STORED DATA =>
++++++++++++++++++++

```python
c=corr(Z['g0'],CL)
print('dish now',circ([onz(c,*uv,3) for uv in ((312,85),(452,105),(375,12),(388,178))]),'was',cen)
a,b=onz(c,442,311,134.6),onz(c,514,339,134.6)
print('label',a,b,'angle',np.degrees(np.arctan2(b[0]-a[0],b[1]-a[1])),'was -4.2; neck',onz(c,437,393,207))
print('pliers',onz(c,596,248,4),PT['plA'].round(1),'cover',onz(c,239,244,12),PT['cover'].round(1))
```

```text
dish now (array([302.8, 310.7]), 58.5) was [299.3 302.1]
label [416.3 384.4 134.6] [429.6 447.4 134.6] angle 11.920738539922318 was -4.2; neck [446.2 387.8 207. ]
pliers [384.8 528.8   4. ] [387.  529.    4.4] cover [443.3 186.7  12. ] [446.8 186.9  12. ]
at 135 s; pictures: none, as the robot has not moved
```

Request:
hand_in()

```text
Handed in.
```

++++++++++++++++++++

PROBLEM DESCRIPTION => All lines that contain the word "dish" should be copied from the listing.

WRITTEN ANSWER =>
print('dish now',circ([onz(c,*uv,3) for uv in ((312,85),(452,105),(375,12),(388,178))]),'was',cen)
dish now (array([302.8, 310.7]), 58.5) was [299.3 302.1]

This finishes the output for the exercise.